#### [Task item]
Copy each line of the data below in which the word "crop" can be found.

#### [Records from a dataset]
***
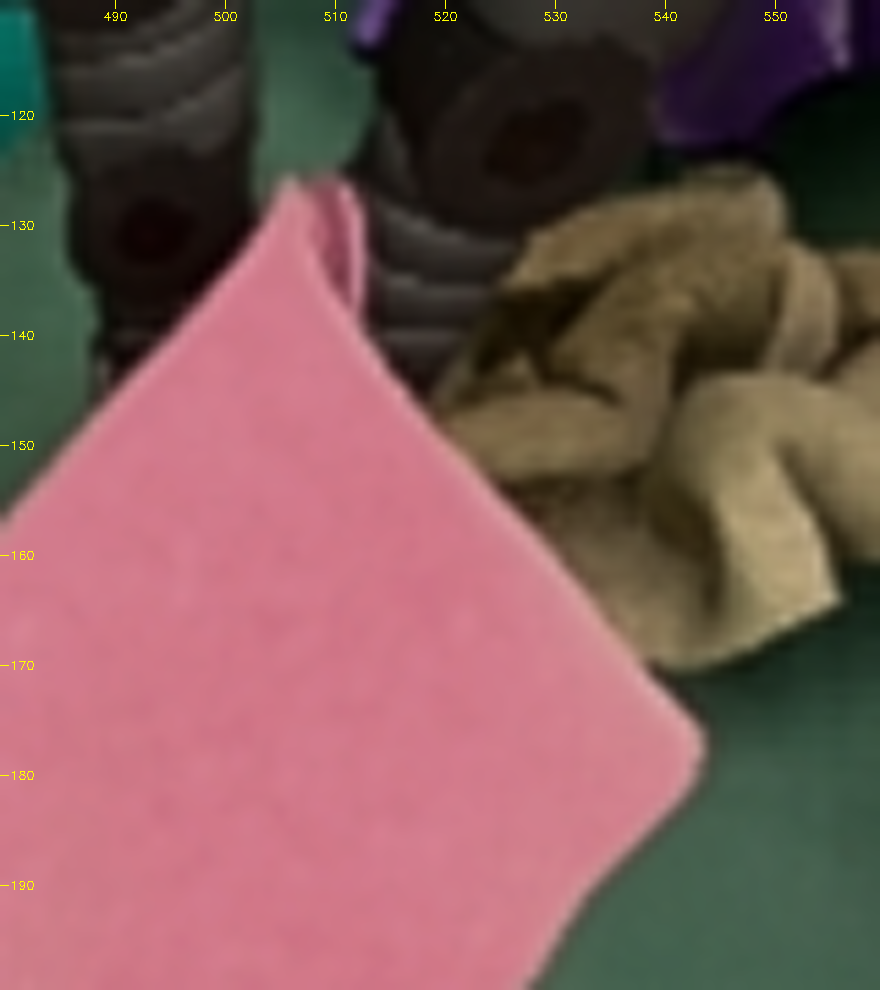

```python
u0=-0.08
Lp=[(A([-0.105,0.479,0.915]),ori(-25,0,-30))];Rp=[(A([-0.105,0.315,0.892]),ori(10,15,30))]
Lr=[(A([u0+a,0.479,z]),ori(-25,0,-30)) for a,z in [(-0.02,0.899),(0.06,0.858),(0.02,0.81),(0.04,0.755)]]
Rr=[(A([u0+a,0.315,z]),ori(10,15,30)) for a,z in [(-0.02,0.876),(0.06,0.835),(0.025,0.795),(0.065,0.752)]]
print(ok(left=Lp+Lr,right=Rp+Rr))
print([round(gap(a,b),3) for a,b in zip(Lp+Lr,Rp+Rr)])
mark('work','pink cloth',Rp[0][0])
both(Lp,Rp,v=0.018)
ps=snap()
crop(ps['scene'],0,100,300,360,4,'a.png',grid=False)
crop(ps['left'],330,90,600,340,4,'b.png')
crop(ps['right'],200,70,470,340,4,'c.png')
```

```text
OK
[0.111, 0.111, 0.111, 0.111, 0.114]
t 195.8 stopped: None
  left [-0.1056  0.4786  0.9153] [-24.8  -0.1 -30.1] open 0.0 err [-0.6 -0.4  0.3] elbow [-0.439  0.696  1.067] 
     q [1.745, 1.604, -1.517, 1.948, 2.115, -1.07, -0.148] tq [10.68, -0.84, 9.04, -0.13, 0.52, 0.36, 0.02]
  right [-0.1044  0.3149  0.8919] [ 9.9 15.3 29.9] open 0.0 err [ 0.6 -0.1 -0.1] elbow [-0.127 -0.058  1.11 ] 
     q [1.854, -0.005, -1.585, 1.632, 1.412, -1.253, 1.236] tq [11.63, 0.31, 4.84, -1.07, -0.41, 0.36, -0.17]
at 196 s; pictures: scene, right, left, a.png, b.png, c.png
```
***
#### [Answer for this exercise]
crop(ps['scene'],0,100,300,360,4,'a.png',grid=False)
crop(ps['left'],330,90,600,340,4,'b.png')
crop(ps['right'],200,70,470,340,4,'c.png')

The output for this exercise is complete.